Times 24,235

Posted on Categories Daily Cryptic
An undemanding 12 minutes in this household; greatest pause for thought given by two words where I wasn’t entirely sure of all the possible meanings but deduced it was plausible that the secondary ones existed i.e. had it been under competition rules I’d have submitted without too much fear that I’d blundered. (Though I suppose I would say that now I’ve checked to make sure I’m not publicising any such blunder, of course…) Q0-E5-D3

Across
1 ADIEU – AD + I.E. + U(nwelcome). Blast, I am now being earwormed by The Sound of Music; So long, farewell…
4 CABIN BOY – C(A[BIN]B)OY. Began by thinking there was a COX and thus a BOX involved before working the structure through.
10 RECTORIAL – =”wrecked” + “oriel”. As an extra layer of distraction, Oriel is a college in its own right, named after the architectural feature in question; not that it’s relevant here, it seems Oriel itself doesn’t have a Rector, but a Provost (for future reference see also Warden, Principal, Master, Dean etc. etc.)
11 ERICA – ER(o)ICA, or Beethoven Symphony no 3.
14 NEBRASKA – N(BREAKS)*A, of which Lincoln is the state capital. According to wiki, it’s triply-landlocked, a fact which I find useless but Quite Interesting.
17 LAND GIRL – LAND + (RIG)rev + L(ake); another use of Light=Land (funny how these things come in clusters). Quick research suggests that the US and Australia, if not most other countries, had their own equivalents of the Women’s Land Army.
18 GENEVA – GEN + EVA, a common use of the synonym “dope” meaning information, as in The Straight Dope; more on the reforming activities of John Calvin here.
20 GUIDE – GIDE the novelist round U, as in U and non-U.
25 VENDETTA – our old friend VEN(erable) + “DEBTOR”.
26 TATER – restauranT ATE Raw, which invariably makes me think of the following exchange:

“What’s taters, precious, eh, what’s taters?”
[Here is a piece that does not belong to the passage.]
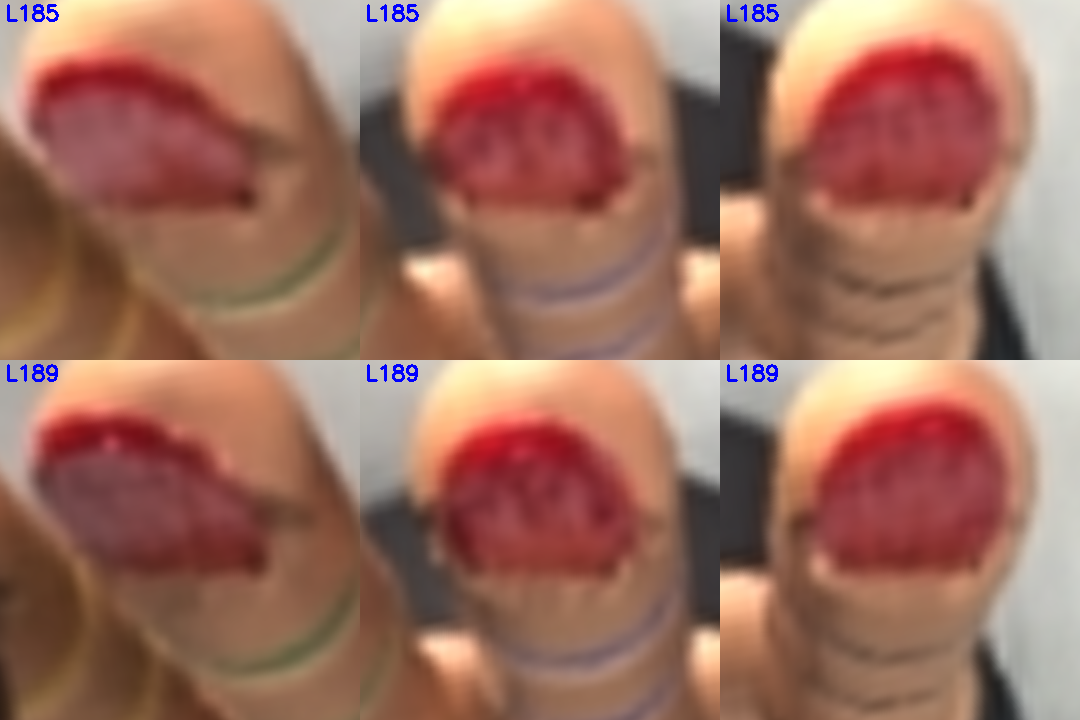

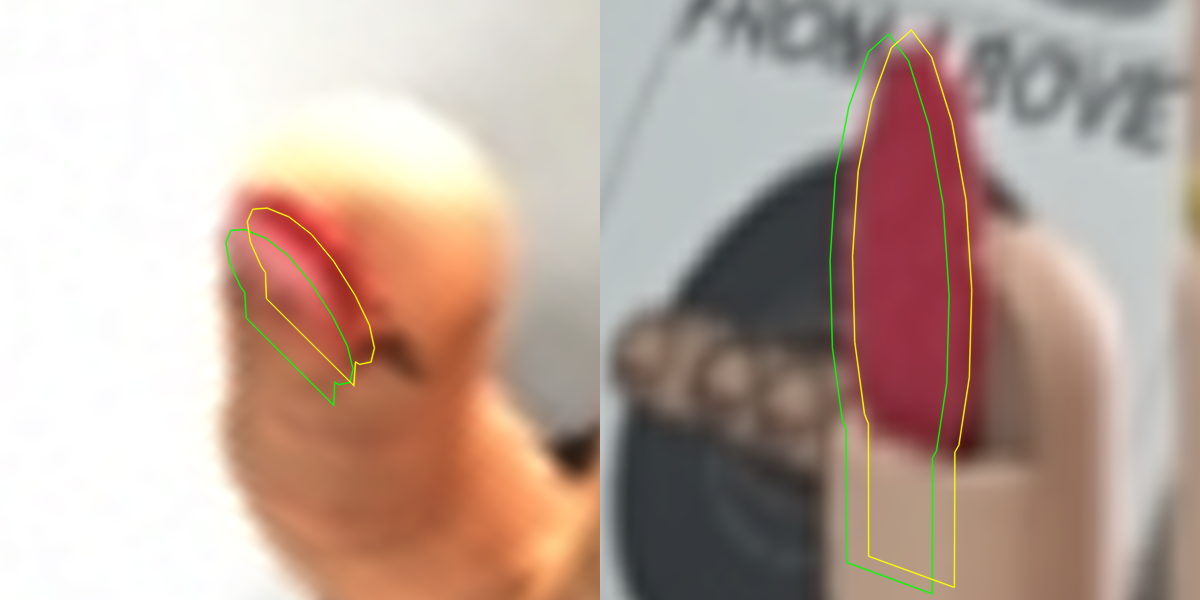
“Po – ta – toes. The Gaffer’s delight and rare good ballast for an empty belly. But you won’t find any, so you needn’t look. But be good Smeagol and fetch me those herbs, and I’ll think better of you. What’s more, if you turn over a new leaf, and keep it turned, I’ll cook you some taters one of these days. I will: fried fish and chips served by S. Gamgee. You couldn’t say no to that.”

 
Down
1 ANTHROPOLOGY – APOLOGY round (NORTH)*.
2 ILIAC – (haemoph)ILIAC, presumably, though this struck me as a bit of a blunt instrument; when all we want are those last five letters, they could have been “the back” of anything from necrophiliac to bibliophiliac, but in order to make sure we arrive at the right suffix, the definition has to be so specific that the cryptic element rather diminishes.
4 CASSIA – CASSIUS – US + A (conspirators in crosswords are regularly the assassins of Julius Caesar, also notably Brutus and Casca).
7 OVERISSUE – a financial term for exceeding the credit limits of an issue of bonds etc; non-cricketers should always be on the alert when the word “deliveries” appears – six (legal) balls, or deliveries, make up one over.
9 MAD AS A HATTER – (ADAM)rev+S(A)HATTER, a phrase with its basis in rabbit-fur and mercury
15 REENTRANT – (NEAR TRENT)*; not having enough faith in my remembrance of geometry lessons past, I quote the definition “An interior angle of a polygon that is greater than 180 degrees” and hope it passes muster.
16 CROTCHET – first of the two double defs where I wasn’t quite 100% certain; the “player” reference is to the more obvious musical note; but crotchet is also the noun from “crotchety”, which I had previously thought to mean simply “bad-tempered”, but is equally valid in meaning “capricious”, it seems.
19 ZAMBIA – swapping the S(on) in ASIA for Z + A M.B. gives the country.
21 EPHOD – ED(itor) round P(riest)HO(use); not a common word but easily worked out from wordplay – an ephod is one of those items of religious significance found largely in the Old Testament, so how regular a word you think it is will doubtless be in proportion to your experience of Biblical texts. Looking into it, the chaplain at my all boys’ school probably avoided the prominent mention of it in the book of Samuel, given that it happens at a place called Nob, and I doubt our response to that would have been especially pious or mature.
23 ROOST – once I had R_O_T, it was hard to see that it could be anything but ROOST = resting-place, and that there was some secondary meaning specific to Orkney, describing a river or the tide or a whirlpool. That sounded very plausible, and indeed it is exactly so.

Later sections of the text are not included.